Before arriving in the New World, Salmerón earned a doctor of law degree and was counselor to Emperor Charles V. Later he was alcalde of Castilla de Oro, in Central America.

After the criminal disaster of the first Real Audiencia of Mexico, Charles V carefully chose five upstanding men to replace them, as the second Audiencia. The second Audiencia was named in a royal decree dated January 12, 1530. It was made up of Bishop Sebastián Ramírez de Fuenleal as president, and Salmerón, Francisco Ceinos, Alonso de Maldonado and Vasco de Quiroga as oidores. All of these men were honest, honorable and capable. All were licentiates.

Bishop Sebastián Ramírez de Fuenleal was in Santo Domingo at the time, but the other members of the Audiencia were in Spain. They sailed from Seville on September 16, 1530 and arrived in the port of Veracruz in the early part of 1531.
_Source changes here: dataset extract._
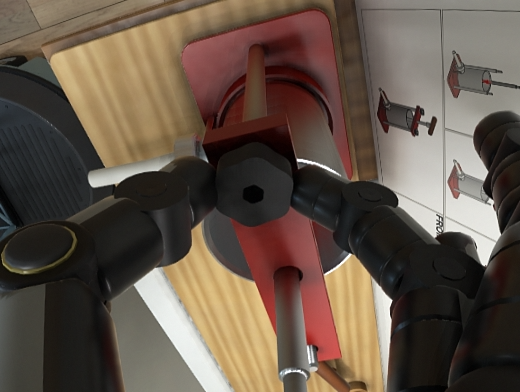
The second Audiencia improved the road from Veracruz to Mexico City, and along the way founded the city of Puebla de los Angeles as a resting-place for travelers (April 16, 1531). It imported horses and cattle from Spain, took steps to import a printing press, founded the Imperial College of Santiago Tlatelolco for higher learning for young indigenous men, renewed exploration, and continued work on the cathedral of Mexico City. Enslavement of Indians was prohibited in 1532. The Second Audiencia brought suit against the oidores of the First Audiencia Nuño Beltrán de Guzmán, Juan Ortiz de Matienzo and Diego Delgadillo. Beltrán de Guzmán was absent from the capital, but the other two corrupt officials were sent back to Spain as prisoners.^{}

When Ramírez de Fuenleal decided to found the city of Puebla as a resting place for travelers between Veracruz and Mexico City, Fray Toribio and Oidor Salmerón were chosen commissioners for the task. Together with a large number of Indian laborers, they built the city. Fray Toribio said the first Catholic Mass there, on 16 April 1531.
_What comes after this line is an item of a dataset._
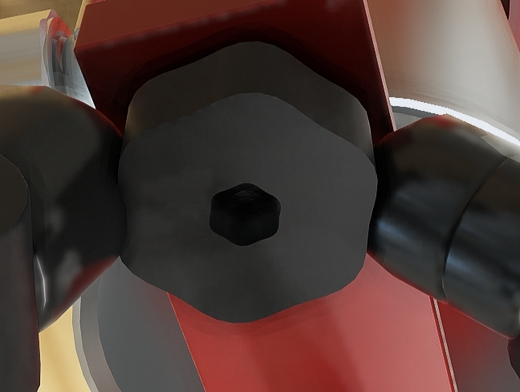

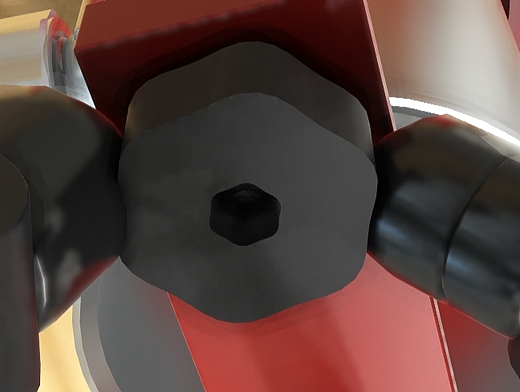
Salmerón was also involved in the repartimientos de tierras (divisions of lands) in the Valley of Atlixco surrounding Puebla. The first repartimiento occurred on December 5, 1532, to 34 Spanish settlers. Salmerón made the division, in the presence of and with the consent of indigenous chiefs (Don Pedro, Señor of Huejotzingo, Don Juan, governor of the same place, Don Pedro, Señor of Calpan and Atlixco, and "many other señors and principals of the named pueblos"). Witnesses included Fray Jacobo de Testera, of the convent of Huejotzingo, Notary Public Francisco de Orduña and Fray Diego de la Cruz of Cholula.

In August 1531, Lic. Salmerón solicited special privileges for the new settlement of Puebla. The Spanish Crown granted it the name "Puebla de Los Angeles", and also granted the settlers an exemption from personal and business taxes for 30 years. These privileges were granted in a royal decree dated March 20, 1532.